PAGE 2
Runaway
by
Pashka looked sideways at the basin full of bloodstained slops, looked at the doctor’s apron, and began to cry.
“May-ay!” the doctor mimicked him. “Nearly old enough to be married, spoilt boy, and here he is blubbering! For shame!”
Pashka, trying not to cry, looked at his mother, and in that look could be read the entreaty: “Don’t tell them at home that I cried at the hospital.”
The doctor examined his elbow, pressed it, heaved a sigh, clicked with his lips, then pressed it again.
“You ought to be beaten, woman, but there is no one to do it,” he said. “Why didn’t you bring him before? Why, the whole arm is done for. Look, foolish woman.

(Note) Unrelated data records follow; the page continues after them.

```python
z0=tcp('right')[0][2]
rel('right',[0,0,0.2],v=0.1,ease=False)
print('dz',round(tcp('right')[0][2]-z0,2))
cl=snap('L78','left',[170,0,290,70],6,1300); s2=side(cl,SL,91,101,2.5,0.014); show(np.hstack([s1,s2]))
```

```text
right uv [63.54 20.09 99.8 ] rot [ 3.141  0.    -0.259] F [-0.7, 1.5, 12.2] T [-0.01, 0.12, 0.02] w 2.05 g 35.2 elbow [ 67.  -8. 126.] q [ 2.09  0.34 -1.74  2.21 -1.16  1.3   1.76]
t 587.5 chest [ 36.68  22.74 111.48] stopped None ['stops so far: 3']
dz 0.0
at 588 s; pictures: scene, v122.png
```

You see, the joint is diseased!”
“You know best, kind sir . . .” sighed the woman.
“Kind sir. . . . She’s let the boy’s arm rot, and now it is ‘kind sir.’ What kind of workman will he be without an arm? You’ll be nursing him and looking after him for ages. I bet if you had had a pimple on your nose, you’d have run to the hospital quick enough, but you have left your boy to rot for six months. You are all like that.”
The doctor lighted a cigarette. While the cigarette smoked, he scolded the woman, and shook his head in time to the song he was humming inwardly, while he thought of something else. Pashka stood naked before him, listening and looking at the smoke. When the cigarette went out, the doctor started, and said in a lower tone:
“Well, listen, woman. You can do nothing with ointments and drops in this case. You must leave him in the hospital.”

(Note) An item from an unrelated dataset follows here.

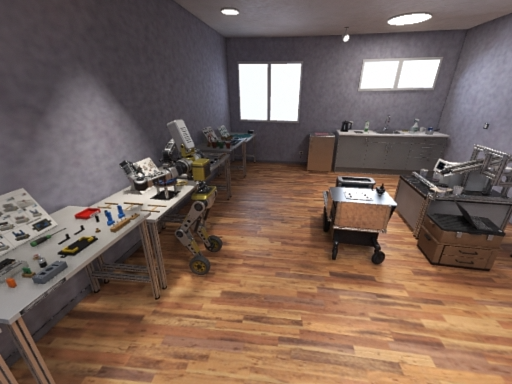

“If necessary, sir, why not?
“We must operate on him. You stop with me, Pashka,” said the doctor, slapping Pashka on the shoulder. “Let mother go home, and you and I will stop here, old man. It’s nice with me, old boy, it’s first-rate here. I’ll tell you what we’ll do, Pashka, we will go catching finches together. I will show you a fox! We will go visiting together! Shall we? And mother will come for you tomorrow! Eh?”

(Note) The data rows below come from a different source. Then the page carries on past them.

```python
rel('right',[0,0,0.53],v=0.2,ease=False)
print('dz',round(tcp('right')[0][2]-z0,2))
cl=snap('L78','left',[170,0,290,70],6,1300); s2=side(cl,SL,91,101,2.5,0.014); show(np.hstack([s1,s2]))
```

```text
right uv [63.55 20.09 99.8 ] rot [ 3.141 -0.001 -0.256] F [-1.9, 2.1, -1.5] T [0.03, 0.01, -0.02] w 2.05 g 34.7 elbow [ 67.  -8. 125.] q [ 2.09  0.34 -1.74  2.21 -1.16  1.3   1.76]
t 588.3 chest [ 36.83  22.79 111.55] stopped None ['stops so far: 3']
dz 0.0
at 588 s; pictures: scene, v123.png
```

Pashka looked inquiringly at his mother.
“You stay, child!” she said.
“He’ll stay, he’ll stay!” cried the doctor gleefully. “And there is no need to discuss it. I’ll show him a live fox! We will go to the fair together to buy candy! Marya Denisovna, take him upstairs!”
The doctor, apparently a light-hearted and friendly fellow, seemed glad to have company; Pashka wanted to oblige him, especially as he had never in his life been to a fair, and would have been glad to have a look at a live fox, but how could he do without his mother?
After a little reflection he decided to ask the doctor to let his mother stay in the hospital too, but before he had time to open his mouth the lady assistant was already taking him upstairs. He walked up and looked about him with his mouth open. The staircase, the floors, and the doorposts–everything huge, straight, and bright-were painted a splendid yellow colour, and had a delicious smell of Lenten oil. On all sides lamps were hanging, strips of carpet stretched along the floor, copper taps stuck out on the walls. But best of all Pashka liked the bedstead upon which he was made to sit down, and the grey woollen coverlet. He touched the pillows and the coverlet with his hands, looked round the ward, and made up his mind that it was very nice at the doctor’s.
The ward was not a large one, it consisted of only three beds. One bed stood empty, the second was occupied by Pashka, and on the third sat an old man with sour eyes, who kept coughing and spitting into a mug. From Pashka’s bed part of another ward could be seen with two beds; on one a very pale wasted-looking man with an india-rubber bottle on his head was asleep; on the other a peasant with his head tied up, looking very like a woman, was sitting with his arms spread out.